But before you run, look within to determine if you're running cause you truly feel he isn't the right fit, or due to your own fears of intimacy (emotional and physical) and closeness.

 

Why I ask is cause, to me, it seems odd how close you allowed yourself to become, then became scared and pushed back, wanted to be "friends" -- then after a bit of distance, your interest increased, and now after spending time together, kissing, hugging, are questioning it once again.

 

It appears you click with this man, have had a few great dates, so it's confusing for the reader (us).

 

How much dating experience have you had?

 

In my life, most of the men I have dated have come on strong. Some stronger than others but when attracted, they've come on strong and it's up to me to set the pace that is comfortable for me.

 

Not just the future talk, but in other ways as well. Again when men are attracted, they are hard-wired to come on strong initially.

 

Then they pull back a bit, come close, etc, it's a dance.

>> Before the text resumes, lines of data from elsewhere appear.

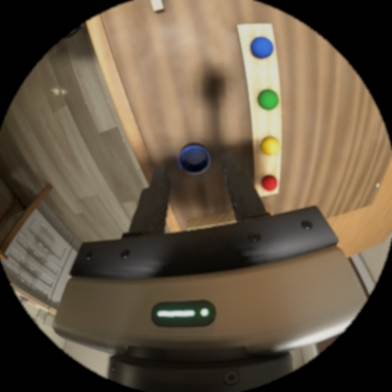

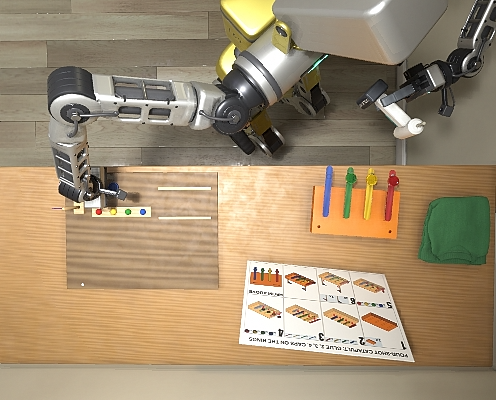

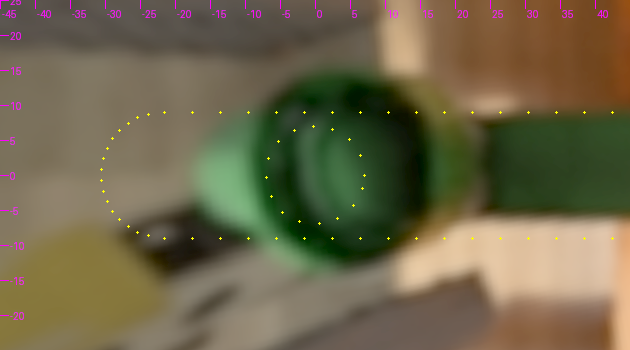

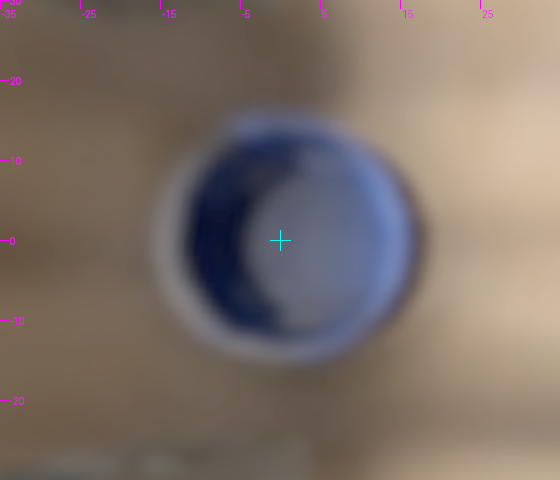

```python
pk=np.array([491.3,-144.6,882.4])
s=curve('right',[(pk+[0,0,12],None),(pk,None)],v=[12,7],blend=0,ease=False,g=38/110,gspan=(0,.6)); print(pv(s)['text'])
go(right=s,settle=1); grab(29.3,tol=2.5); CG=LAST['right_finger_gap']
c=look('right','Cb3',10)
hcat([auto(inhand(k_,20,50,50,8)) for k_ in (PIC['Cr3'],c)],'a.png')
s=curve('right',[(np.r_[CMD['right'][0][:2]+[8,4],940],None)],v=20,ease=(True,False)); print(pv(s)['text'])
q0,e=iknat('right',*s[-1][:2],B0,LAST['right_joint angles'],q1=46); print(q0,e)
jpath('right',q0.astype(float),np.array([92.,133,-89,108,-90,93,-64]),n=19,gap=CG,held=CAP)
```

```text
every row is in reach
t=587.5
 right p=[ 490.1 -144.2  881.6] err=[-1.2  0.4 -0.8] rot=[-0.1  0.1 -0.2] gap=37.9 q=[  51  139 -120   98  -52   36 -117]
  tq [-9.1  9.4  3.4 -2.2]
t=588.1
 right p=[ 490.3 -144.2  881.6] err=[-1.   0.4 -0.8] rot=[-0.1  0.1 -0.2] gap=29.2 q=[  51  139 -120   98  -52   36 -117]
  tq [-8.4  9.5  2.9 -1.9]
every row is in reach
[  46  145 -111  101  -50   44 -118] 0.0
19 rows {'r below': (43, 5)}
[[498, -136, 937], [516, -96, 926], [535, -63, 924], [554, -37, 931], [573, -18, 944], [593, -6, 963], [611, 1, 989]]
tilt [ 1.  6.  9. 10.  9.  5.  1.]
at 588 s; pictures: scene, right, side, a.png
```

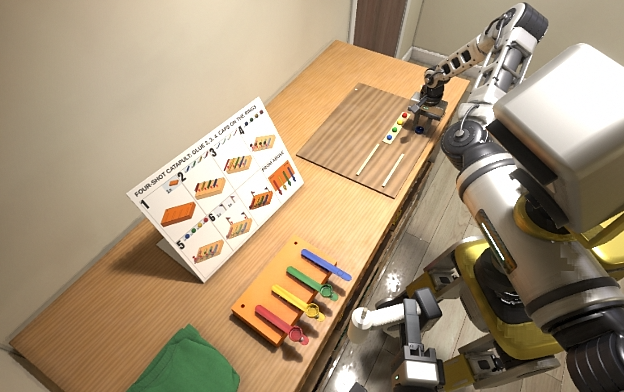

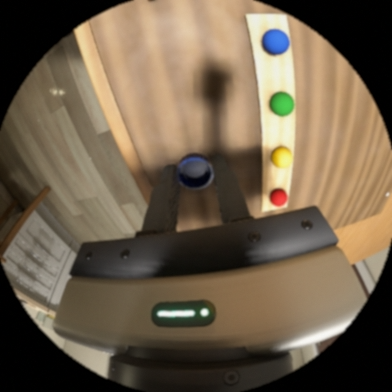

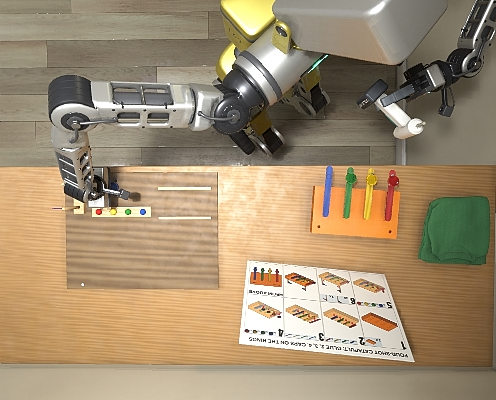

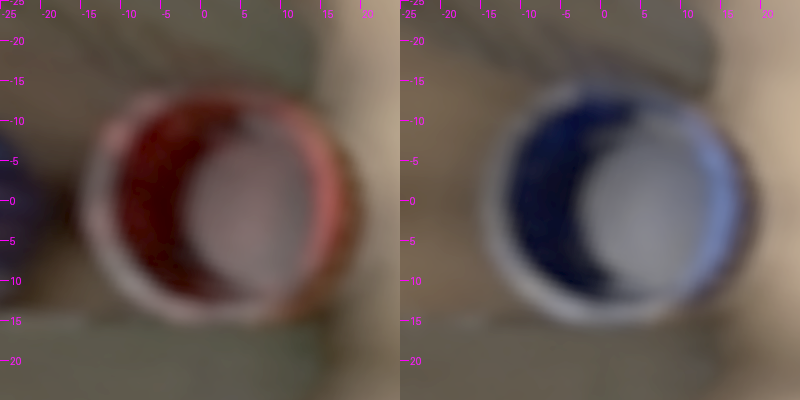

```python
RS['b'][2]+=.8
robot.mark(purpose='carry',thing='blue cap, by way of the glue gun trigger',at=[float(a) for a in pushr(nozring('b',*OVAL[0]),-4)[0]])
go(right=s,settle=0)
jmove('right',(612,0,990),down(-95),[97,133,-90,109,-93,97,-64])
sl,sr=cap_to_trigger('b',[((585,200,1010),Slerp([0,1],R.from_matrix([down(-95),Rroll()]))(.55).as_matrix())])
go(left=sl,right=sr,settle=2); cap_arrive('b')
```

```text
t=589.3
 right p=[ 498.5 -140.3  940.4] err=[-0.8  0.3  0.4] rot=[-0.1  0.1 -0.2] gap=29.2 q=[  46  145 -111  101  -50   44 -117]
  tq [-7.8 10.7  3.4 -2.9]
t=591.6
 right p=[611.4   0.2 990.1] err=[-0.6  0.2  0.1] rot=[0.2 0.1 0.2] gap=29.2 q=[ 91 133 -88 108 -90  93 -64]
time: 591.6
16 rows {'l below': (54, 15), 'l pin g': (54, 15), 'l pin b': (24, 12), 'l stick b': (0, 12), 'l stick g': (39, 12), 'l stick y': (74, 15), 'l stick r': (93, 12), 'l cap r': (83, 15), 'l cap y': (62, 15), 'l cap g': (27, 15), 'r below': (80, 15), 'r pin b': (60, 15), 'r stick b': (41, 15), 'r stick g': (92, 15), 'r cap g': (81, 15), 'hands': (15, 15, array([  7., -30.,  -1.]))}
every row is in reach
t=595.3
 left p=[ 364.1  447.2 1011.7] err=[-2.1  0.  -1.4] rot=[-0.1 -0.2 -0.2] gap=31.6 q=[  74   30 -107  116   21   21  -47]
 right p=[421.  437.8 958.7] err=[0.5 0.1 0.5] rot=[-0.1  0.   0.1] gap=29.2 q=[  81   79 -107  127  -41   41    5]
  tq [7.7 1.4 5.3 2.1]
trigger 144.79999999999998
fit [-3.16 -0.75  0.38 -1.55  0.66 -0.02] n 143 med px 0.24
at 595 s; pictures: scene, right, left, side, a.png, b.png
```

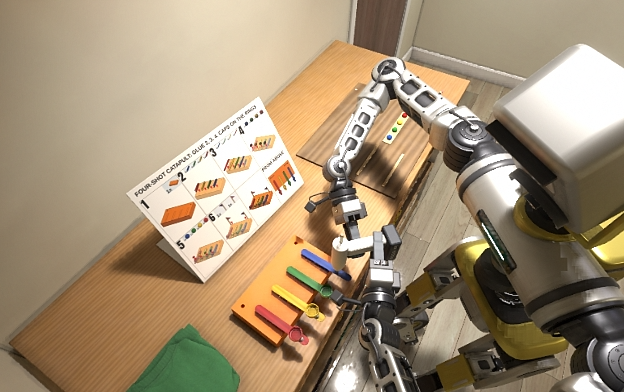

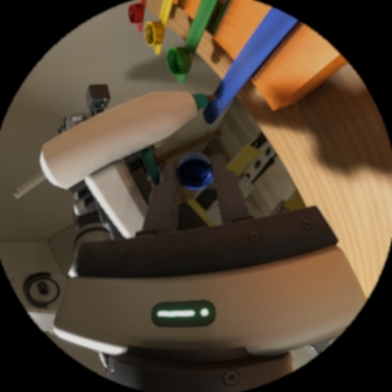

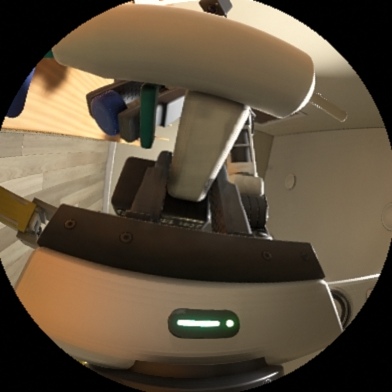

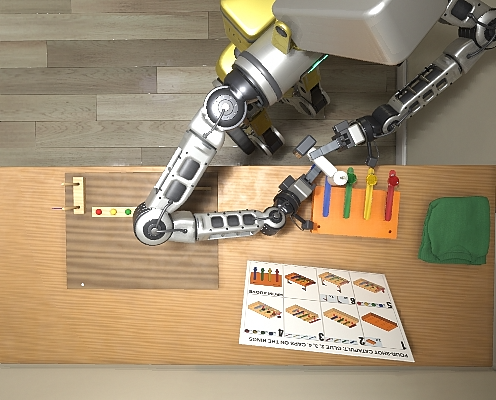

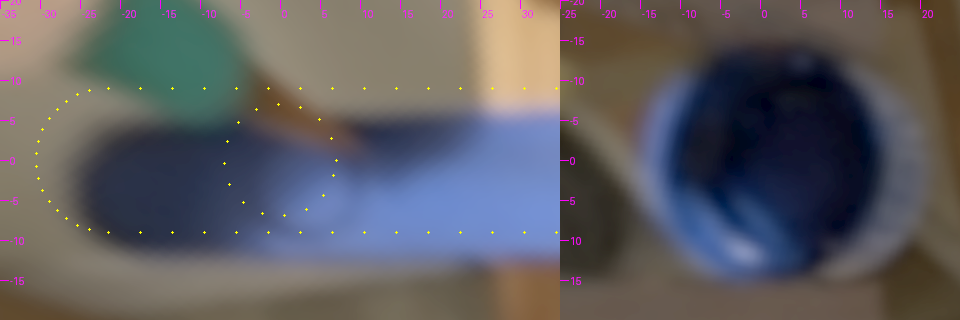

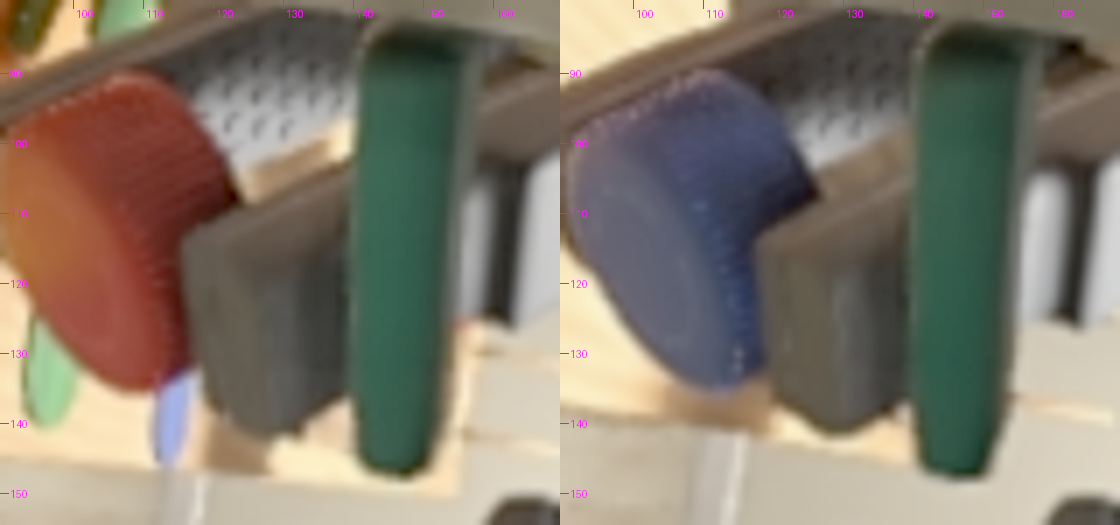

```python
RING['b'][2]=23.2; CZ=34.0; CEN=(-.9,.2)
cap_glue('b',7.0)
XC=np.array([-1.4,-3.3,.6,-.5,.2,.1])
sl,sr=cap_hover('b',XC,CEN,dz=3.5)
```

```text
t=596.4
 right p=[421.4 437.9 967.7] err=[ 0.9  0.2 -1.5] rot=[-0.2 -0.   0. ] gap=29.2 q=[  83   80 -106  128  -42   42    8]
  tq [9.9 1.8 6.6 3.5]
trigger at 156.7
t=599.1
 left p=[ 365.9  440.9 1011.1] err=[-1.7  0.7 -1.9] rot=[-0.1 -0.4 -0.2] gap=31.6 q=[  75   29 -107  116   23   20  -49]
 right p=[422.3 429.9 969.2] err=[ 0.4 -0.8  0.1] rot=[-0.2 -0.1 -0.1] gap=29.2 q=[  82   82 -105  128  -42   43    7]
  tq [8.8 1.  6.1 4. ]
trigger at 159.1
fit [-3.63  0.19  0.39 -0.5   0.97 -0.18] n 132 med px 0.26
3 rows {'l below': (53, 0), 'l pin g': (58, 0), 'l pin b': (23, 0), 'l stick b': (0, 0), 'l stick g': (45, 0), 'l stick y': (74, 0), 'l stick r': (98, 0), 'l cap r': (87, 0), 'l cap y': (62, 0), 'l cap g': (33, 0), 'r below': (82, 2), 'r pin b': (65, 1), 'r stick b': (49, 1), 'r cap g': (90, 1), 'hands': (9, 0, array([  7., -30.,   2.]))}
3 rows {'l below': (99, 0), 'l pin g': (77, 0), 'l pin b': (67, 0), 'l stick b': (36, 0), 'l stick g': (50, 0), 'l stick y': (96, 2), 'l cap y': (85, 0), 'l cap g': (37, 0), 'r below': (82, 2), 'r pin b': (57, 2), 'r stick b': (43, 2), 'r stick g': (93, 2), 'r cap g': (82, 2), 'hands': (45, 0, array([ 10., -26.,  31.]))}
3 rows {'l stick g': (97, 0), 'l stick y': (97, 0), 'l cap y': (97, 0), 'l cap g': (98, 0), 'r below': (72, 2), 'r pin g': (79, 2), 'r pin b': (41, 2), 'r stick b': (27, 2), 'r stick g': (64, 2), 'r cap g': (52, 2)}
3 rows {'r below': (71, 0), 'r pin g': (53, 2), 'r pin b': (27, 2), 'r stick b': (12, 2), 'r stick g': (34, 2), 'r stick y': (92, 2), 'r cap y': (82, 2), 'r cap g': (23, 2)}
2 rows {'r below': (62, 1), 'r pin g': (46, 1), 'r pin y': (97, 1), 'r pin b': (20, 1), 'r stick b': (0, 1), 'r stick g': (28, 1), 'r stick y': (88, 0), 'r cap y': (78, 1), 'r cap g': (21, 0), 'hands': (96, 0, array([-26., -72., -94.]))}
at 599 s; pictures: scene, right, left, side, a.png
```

It's all par for the course, perfectly natural and normal.

 

I don't know how strong he's coming on or what he's saying, and if it's too intense for you, it's certainly your right to end it.

 

Again, just be sure you're clear in your mind why, otherwise any time a man expresses strong attraction and interest, same thing will happen, it will become a pattern preventing you from ever finding the right man and relationship for you.

 

Just my take based on the limited info you've provided.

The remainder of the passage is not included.